Even in a supporting role to conventional health care, though, digital therapeutics could eventually transform medicine. Those that target the workings of the brain are some of the most exciting. MedRhythms, based in Boston, has produced a therapy that uses music to restore movement-related brain connections in people undergoing rehabilitation after a stroke. Sensors attached to patients’ shoes measure gait and feed the results into an AI-based algorithm that mixes a customised beat into a playlist chosen by the patient—like a personalised DJ of sorts. The therapy is in clinical trials for strokes and there are plans to test it for Alzheimer’s, multiple sclerosis and Parkinson’s disease.

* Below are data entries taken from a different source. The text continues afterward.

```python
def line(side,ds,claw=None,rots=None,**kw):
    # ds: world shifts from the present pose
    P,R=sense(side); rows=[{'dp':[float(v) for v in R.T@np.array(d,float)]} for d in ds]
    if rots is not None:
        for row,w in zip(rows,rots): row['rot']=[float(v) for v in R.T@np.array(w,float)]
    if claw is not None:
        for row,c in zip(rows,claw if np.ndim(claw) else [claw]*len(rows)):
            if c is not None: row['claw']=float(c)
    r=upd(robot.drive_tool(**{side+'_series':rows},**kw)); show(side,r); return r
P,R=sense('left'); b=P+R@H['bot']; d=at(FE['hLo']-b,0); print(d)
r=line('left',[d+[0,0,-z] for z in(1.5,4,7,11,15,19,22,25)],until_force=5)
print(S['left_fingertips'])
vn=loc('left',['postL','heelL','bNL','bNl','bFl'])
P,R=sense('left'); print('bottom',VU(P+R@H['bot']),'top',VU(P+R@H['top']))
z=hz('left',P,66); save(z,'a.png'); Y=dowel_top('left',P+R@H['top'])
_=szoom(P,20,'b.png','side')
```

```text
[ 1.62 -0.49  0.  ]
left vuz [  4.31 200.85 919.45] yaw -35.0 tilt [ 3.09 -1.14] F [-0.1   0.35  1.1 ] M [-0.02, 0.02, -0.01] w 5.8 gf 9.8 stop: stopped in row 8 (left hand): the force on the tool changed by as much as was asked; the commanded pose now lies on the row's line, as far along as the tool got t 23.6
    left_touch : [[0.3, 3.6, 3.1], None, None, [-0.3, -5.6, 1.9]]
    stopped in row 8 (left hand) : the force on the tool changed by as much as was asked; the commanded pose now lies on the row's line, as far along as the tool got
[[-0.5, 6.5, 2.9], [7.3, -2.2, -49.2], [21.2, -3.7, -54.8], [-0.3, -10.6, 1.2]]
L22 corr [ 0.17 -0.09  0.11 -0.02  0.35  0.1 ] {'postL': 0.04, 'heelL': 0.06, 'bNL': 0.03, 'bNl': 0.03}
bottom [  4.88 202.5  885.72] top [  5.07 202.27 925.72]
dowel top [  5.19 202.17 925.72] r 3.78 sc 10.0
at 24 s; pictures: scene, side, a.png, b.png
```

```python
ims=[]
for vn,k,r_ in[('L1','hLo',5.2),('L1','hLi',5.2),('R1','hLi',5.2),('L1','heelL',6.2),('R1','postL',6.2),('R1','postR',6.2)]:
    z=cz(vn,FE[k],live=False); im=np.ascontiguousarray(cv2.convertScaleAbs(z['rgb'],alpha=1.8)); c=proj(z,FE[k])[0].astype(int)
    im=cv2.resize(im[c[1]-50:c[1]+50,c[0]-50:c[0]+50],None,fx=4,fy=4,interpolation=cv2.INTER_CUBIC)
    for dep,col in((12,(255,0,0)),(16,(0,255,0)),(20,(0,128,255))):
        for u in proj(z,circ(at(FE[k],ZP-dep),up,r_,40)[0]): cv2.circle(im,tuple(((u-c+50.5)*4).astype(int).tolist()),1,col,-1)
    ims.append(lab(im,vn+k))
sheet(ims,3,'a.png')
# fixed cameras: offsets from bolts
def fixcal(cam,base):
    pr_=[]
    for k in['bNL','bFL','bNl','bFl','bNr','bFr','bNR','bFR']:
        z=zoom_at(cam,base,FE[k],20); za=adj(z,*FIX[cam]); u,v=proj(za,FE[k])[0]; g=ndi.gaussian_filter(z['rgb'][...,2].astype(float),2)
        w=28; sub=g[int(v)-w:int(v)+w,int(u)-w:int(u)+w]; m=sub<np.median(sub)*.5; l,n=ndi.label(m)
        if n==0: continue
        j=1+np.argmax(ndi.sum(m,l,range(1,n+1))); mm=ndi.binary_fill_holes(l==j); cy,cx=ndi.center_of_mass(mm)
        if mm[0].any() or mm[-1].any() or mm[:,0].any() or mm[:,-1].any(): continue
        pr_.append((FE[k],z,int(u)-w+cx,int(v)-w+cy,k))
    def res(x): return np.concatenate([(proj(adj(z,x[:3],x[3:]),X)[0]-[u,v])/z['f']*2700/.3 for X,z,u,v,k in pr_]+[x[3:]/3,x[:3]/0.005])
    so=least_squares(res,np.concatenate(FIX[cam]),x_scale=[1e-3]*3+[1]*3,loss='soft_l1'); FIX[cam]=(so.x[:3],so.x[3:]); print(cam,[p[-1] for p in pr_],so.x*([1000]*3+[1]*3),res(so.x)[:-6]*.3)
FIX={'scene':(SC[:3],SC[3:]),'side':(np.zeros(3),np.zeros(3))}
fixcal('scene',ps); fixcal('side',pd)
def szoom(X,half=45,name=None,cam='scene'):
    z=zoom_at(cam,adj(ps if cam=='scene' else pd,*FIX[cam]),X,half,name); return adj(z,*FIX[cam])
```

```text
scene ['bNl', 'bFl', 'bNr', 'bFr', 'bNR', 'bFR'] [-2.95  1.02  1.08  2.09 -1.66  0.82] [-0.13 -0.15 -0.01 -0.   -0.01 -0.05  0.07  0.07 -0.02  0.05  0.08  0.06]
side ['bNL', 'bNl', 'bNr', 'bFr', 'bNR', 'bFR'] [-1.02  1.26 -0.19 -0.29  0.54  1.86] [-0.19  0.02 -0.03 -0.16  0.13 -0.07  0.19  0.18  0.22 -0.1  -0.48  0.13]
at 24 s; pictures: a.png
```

Chrissy Bellows, a 74-year-old stroke survivor in Maine, is one of the early-trial participants. She had been told that improvement in her condition was highly unlikely more than two years after her stroke. That meant being dependent on her husband to walk, a few steps at a time. After the Med Rhythms treatment, however, she can walk up to 100 metres without support. Her husband recalls a therapy session in which she was walking towards a set target but suddenly stood still, as if her leg couldn’t move. It turned out the music had stopped. Such is the power it has over the brain’s control of the body.

Cognito’s Mr Vaughan thinks that digital therapeutics will play a big role in conditions that are now hard to treat, such as brain disorders. “I think that 15-20 years from now the idea that you give someone a systemic drug, either a pill or an injection, hoping that some small amount of it gets into the brain and then it actually changes electrical activity in the brain before the rest of it piles up in your liver or kidneys and causes a problem…I think we’re going to look back on that as going after flies with hammers.”